Horizontal gene transfer (HGT) moves genes between distantly related organisms without vertical inheritance, especially common in prokaryotes. HGT can rapidly introduce metabolic innovations and pathogenicity factors, causing sudden phenotypic shifts. Evidence of HGT complicates phylogenetic reconstruction and challenges tree-of-life assumptions.
From your study of molecular evolution, you know that DNA sequences change over time through mutation, drift, and selection, and that comparing sequences reveals evolutionary relationships. Vertical inheritance — parent to offspring — is the default assumption: genes flow down the tree of life. Horizontal gene transfer (HGT) breaks this assumption entirely. In HGT, an organism acquires genes not from its parent but from a completely unrelated organism, sometimes one that diverged billions of years ago.
Three main mechanisms drive HGT in prokaryotes. Transformation occurs when a bacterium takes up free DNA from its environment — for instance, DNA released by a dead neighboring cell. Transduction happens when a bacteriophage (a virus that infects bacteria) accidentally packages host DNA and delivers it to a new bacterial cell. Conjugation involves direct cell-to-cell contact through a pilus, transferring a plasmid or even chromosomal DNA from donor to recipient. Each mechanism moves genetic material sideways across lineages rather than vertically through reproduction.
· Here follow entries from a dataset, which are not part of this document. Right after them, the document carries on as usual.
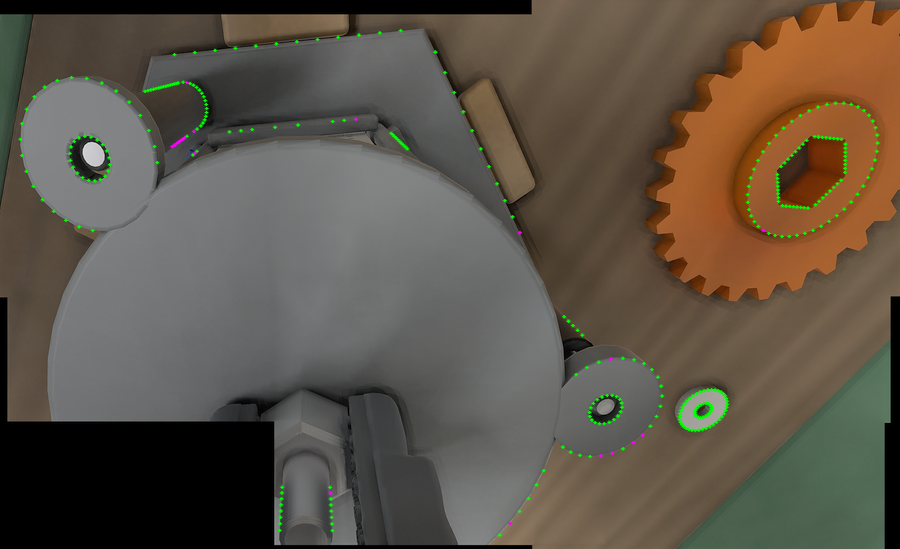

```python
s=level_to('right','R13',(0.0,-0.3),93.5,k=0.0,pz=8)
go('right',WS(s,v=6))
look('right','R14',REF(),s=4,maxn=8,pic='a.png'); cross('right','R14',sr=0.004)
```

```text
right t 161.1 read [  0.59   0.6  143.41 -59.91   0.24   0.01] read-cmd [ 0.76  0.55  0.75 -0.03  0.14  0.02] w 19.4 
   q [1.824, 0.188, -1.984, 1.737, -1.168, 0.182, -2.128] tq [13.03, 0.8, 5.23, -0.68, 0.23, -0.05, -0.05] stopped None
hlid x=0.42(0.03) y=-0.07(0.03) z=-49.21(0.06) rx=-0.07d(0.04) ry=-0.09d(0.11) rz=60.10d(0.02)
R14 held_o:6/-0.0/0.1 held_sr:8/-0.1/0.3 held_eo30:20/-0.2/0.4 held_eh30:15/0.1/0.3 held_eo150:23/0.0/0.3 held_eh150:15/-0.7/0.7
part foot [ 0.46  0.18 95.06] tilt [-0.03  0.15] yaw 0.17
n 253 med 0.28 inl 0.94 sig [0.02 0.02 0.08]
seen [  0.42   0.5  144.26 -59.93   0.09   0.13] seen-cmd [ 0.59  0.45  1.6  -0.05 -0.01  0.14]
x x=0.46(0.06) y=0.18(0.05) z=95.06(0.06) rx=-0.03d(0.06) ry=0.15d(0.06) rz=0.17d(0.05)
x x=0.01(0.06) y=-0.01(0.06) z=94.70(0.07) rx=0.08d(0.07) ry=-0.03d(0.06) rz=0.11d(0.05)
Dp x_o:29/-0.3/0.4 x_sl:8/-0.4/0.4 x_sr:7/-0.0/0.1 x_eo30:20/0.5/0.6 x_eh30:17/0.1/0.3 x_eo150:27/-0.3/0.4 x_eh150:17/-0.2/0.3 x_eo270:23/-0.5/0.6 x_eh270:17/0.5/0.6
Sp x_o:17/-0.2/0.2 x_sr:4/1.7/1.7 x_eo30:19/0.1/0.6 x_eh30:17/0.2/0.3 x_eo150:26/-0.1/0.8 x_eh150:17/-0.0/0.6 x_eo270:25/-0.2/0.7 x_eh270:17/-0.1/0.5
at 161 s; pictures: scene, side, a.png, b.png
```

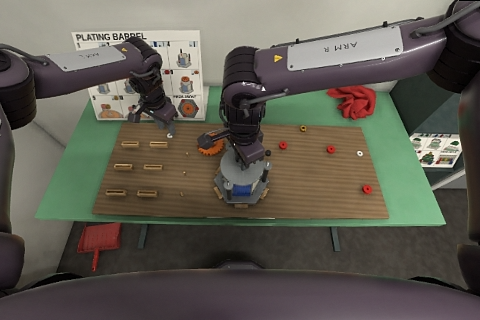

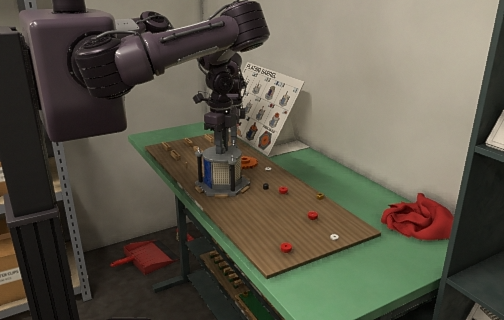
The consequences of HGT are enormous. Consider antibiotic resistance: a gene encoding a beta-lactamase enzyme that destroys penicillin can jump from a harmless soil bacterium into a pathogenic Staphylococcus in a single transfer event, instantly conferring resistance. This is far faster than waiting for the pathogen to evolve resistance through point mutations. HGT can also introduce entirely new metabolic capabilities — some bacteria have acquired photosynthesis genes, nitrogen fixation genes, or toxin-production genes from distantly related donors, fundamentally reshaping their ecological roles.
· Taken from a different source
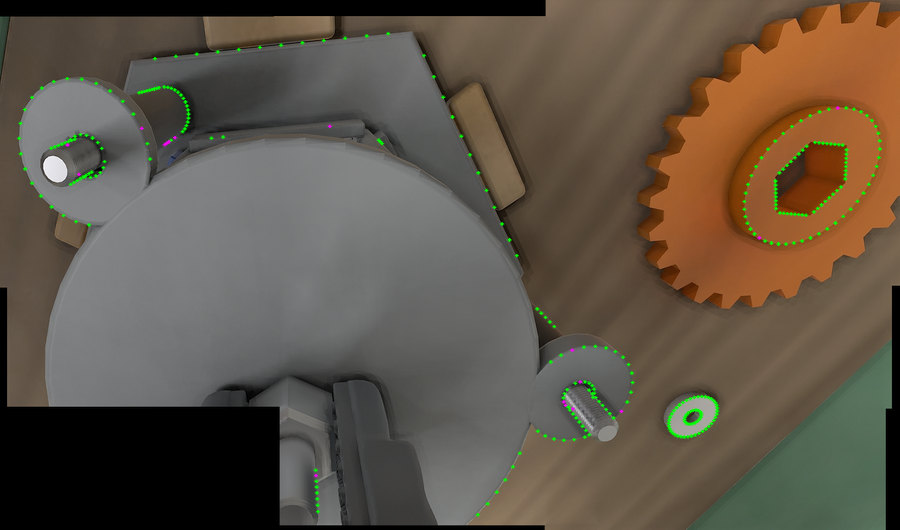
For phylogenetics, HGT creates a serious problem. If you build a tree from a gene that was horizontally transferred, that gene's tree will not match the species tree. One gene might place a bacterium near cyanobacteria while another places it near proteobacteria, not because the species has two ancestors but because different genes have different histories. This is why molecular evolution in prokaryotes is often better described as a web of life or a network rather than a strictly branching tree. Recognizing when a gene's phylogeny conflicts with the species tree is one of the primary methods for detecting HGT events, and it forces biologists to think carefully about which genes are reliable markers of organismal relationships and which have been "borrowed" from elsewhere.